We have been using LCR for carrier/gateway selection and for URI manipulation prior to relaying to a cluster of session boarder controllers. As you know the DB table for LCR only supports integers in the gw table for ip_addr. I have been reading up on 1.2.x and 1.3.x to upgrade to a solution that would allow us to stay within the same call processing (script) design, but still support the new upstream requirement. I noticed the carrierroute table rewrite_host column is string. Could this be used to satisfy my needs of manipulating the URI for an IP where the carrier still uses a list of gateway IP's to try and use the DNS/SRV domain name where the carrier requires the use for SRV look-up? The session boarder controllers will conduct the SRV look-up after receiving the relayed message from Kamailio, it is just getting the domain name on the URI instead of IP address that I am looking to accomplish. Will the carrierroute module assist in this effort or is there another way that I am totally missing?
Figured I would ask the gurus before following Alice down the rabbit hole.

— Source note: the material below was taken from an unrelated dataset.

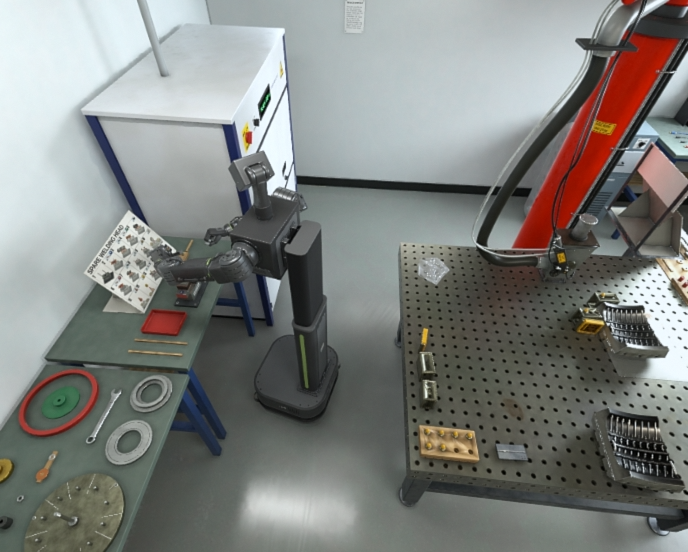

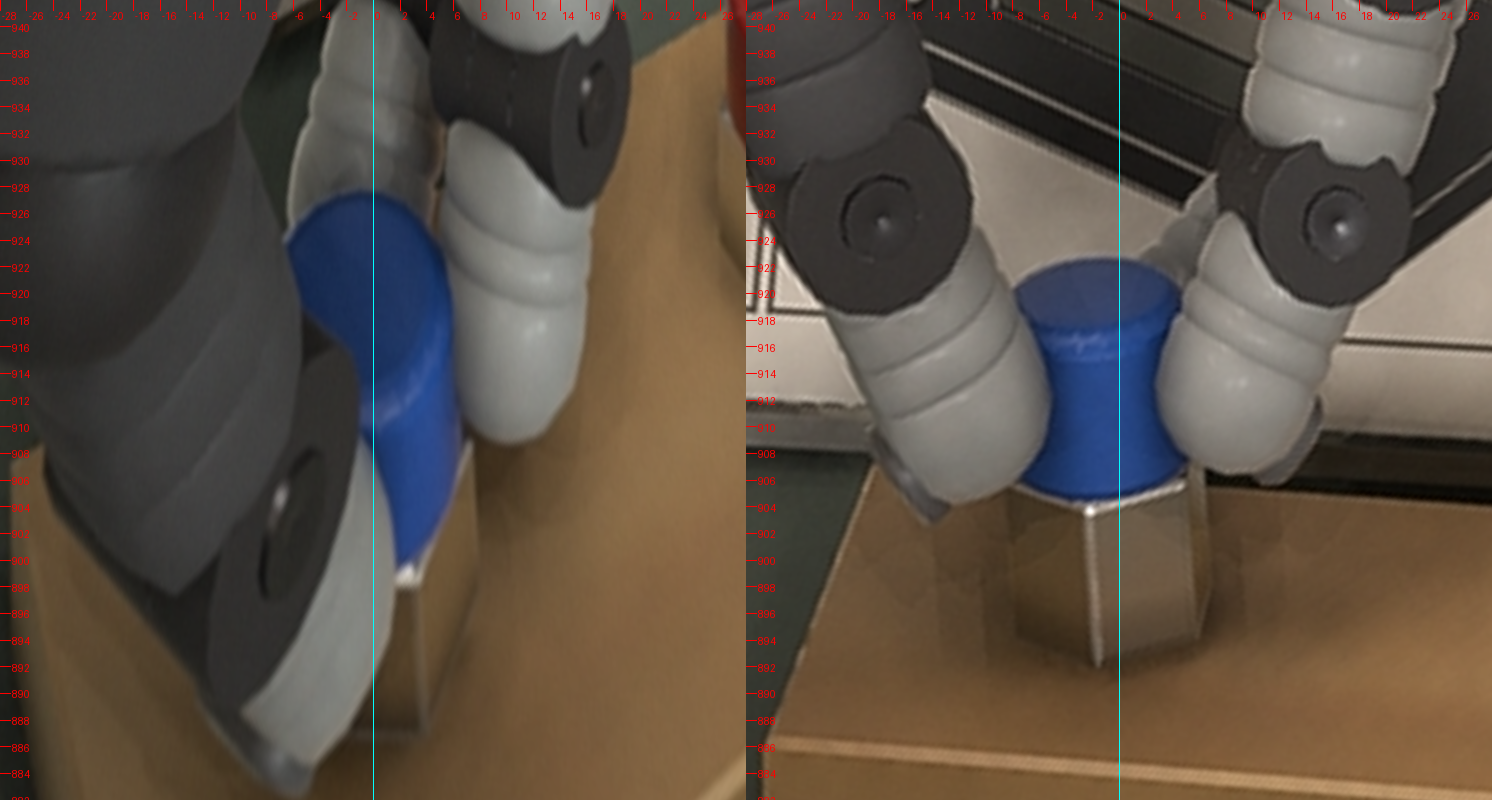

every request that leaves kamailio/openser is relayed based on SRV lookup, if it has a domain name in R-URI. I believe carrierroute does not cache the IP addresses for destination at startup, so you will get the domain name in the R-URI -- the developer of carrierroute module will confirm anyhow, be patient a bit, he is offline for few days.
Cheers, Daniel
On Thursday 02 October 2008, Daniel-Constantin Mierla wrote:
I am/will be a newbie to 1.3.x and beyond and have a question regarding a new requirement of two of my upstream providers. We have been running 1.1.1-notls since it was released. We have been in the mindset of, "if it's not broken, don't fix it". But our upstream providers are now telling us to move to DNS/SRV for signaling outbound
- for good reason.
We have been using LCR for carrier/gateway selection and for URI manipulation prior to relaying to a cluster of session boarder controllers. As you know the DB table for LCR only supports integers in the gw table for ip_addr. I have been reading up on 1.2.x and 1.3.x to upgrade to a solution that would allow us to stay within the same call processing (script) design, but still support the new upstream requirement. I noticed the carrierroute table rewrite_host column is string. Could this be used to satisfy my needs of manipulating the URI for an IP where the carrier still uses a list of gateway IP's to try and use the DNS/SRV domain name where the carrier requires the use for SRV look-up? The session boarder controllers will conduct the SRV look-up after receiving the relayed message from Kamailio, it is just getting the domain name on the URI instead of IP address that I am looking to accomplish. Will the carrierroute module assist in this effort or is there another way that I am totally missing?
every request that leaves kamailio/openser is relayed based on SRV lookup, if it has a domain name in R-URI. I believe carrierroute does not cache the IP addresses for destination at startup, so you will get the domain name in the R-URI -- the developer of carrierroute module will confirm anyhow, be patient a bit, he is offline for few days.
Hello Kyle,
Daniel is right, carrierroute just rewrite the R-URI with the string that is found in the routing rule. It does not cache any DNS lookups. The rewritten message (with a domain) will be proceeded by the server core as any other message. So the scenario you described should work.
As a side note, if you only need to route to a few destinations, its also possible to use carrierroute without a database, which is perhaps easier to setup.
Cheers,
Henning
Daniel is right, carrierroute just rewrite the R-URI with the string that is found in the routing rule. It does not cache any DNS lookups. The rewritten message (with a domain) will be proceeded by the server core as any other message. So the scenario you described should work.
As a side note, if you only need to route to a few destinations, its also possible to use carrierroute without a database, which is perhaps easier to setup.
Cheers,
Henning
Henning,
I greatly appreciate your confirmation. I currently have 98 routes in the openser.lcr table, but I plan on initially using the configuration file to get my feet wet.